Getúlio Alves de Almeida Neto, mestre e doutorando em Relações Internacionais pelo Programa de Pós-Graduação San Thiago Dantas (Unesp, Unicamp e PUC-SP) e membro do Observatório de Conflitos do GEDES (Grupo de Estudos de Defesa e Segurança Internacional da Unesp),ligado ao IPRRI (Instituto de Políticas Públicas e Relações Internacionais da Unesp), explica que a repercussão midiática não condiz com o contexto de ameaças de um golpe real contra Putin.
“O primeiro ponto é que os fatos geraram grande repercussão na mídia e, consequentemente, projetaram uma possível falsa impressão de que já estivéssemos prestes, naquele momento, a de fato testemunhar a derrubada de Putin.
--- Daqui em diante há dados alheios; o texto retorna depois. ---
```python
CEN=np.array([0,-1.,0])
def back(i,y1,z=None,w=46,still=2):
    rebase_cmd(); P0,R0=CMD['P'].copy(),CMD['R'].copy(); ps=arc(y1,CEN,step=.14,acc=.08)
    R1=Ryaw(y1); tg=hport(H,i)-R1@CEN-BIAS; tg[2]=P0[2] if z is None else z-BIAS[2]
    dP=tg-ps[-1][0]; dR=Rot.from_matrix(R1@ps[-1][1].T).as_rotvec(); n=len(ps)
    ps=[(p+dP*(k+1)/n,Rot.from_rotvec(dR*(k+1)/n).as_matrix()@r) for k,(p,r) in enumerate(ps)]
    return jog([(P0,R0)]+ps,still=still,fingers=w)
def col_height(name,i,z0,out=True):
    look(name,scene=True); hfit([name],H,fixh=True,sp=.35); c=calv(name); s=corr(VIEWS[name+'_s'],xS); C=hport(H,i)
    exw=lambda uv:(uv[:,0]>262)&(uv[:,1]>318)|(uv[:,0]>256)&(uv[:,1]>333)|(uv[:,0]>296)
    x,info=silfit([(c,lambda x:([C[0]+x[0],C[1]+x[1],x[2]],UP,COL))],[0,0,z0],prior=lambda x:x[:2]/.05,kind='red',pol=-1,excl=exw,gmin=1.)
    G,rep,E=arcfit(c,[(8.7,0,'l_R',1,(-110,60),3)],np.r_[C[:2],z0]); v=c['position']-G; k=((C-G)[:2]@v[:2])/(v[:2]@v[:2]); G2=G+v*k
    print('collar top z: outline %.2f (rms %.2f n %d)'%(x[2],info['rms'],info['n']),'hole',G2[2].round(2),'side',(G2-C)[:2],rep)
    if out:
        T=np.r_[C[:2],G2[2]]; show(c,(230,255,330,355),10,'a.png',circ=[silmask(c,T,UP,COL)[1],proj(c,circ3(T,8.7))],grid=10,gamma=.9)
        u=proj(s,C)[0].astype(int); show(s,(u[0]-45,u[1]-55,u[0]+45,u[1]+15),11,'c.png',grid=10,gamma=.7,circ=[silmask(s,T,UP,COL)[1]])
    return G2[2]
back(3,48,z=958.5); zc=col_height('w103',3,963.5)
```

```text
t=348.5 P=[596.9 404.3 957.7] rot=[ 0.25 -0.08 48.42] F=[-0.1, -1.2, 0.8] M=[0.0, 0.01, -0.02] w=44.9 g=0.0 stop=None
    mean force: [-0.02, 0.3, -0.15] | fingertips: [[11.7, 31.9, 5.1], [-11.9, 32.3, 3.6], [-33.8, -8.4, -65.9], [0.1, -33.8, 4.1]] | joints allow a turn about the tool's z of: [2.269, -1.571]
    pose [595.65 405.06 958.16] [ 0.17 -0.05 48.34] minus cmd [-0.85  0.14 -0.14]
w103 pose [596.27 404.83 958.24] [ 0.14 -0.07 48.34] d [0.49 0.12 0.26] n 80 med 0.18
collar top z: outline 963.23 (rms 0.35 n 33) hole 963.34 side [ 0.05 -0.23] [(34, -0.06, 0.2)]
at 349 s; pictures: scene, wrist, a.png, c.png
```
Mas, seguindo uma análise mais fria, antes mesmo do desfecho que vimos, acredito que dificilmente um golpe de Estado fosse possível naquelas condições. Digo isso porque, por mais poder militar que o grupo Wagner tenha hoje, não imagino que seria forte o bastante para derrubar o governo russo sem apoio das forças armadas e da população. E me parece que o Prigozhin esperava conseguir, ao longo da marcha para Moscou, apoio de uma grande parcela da população, o que não ocorreu, e também dos militares e, eventualmente, da classe política. Na verdade, o que ocorreu foi que deputados e líderes de diferentes partidos também apoiaram Putin e criticaram Prigozhin. O próprio líder da república da Chechênia também anunciou seu apoio ao Putin e afirmou que suas tropas estavam prontas para sufocar o motim do grupo Wagner”, diz o estudioso.
Segundo o pesquisador da Unesp, a Rússia tem um histórico de pouco envolvimento das Forças Armadas na disputa de poder político interno. Partindo da análise do cientista político Brain Taylor, que aponta uma exceção durante o período inicial do Império Russo, Almeida Neto diz que, desde 1825, os únicos momentos em que tal participação se verificou ocorreram justamente por ocasião da Revolução Russa, em 1917, e durante o processo da dissolução da União Soviética, com duas tentativas em 1991 e 1993. Nos anos 1990, porém, os eventos foram arquitetados por um pequeno grupo de militares que foram logo freados pela própria instituição. E, nesses casos, Taylor considera também que esse movimento deu-se mais a partir de um levante civil, que suscitou depois as movimentações dos militares, do que uma ação política nascida na instituição.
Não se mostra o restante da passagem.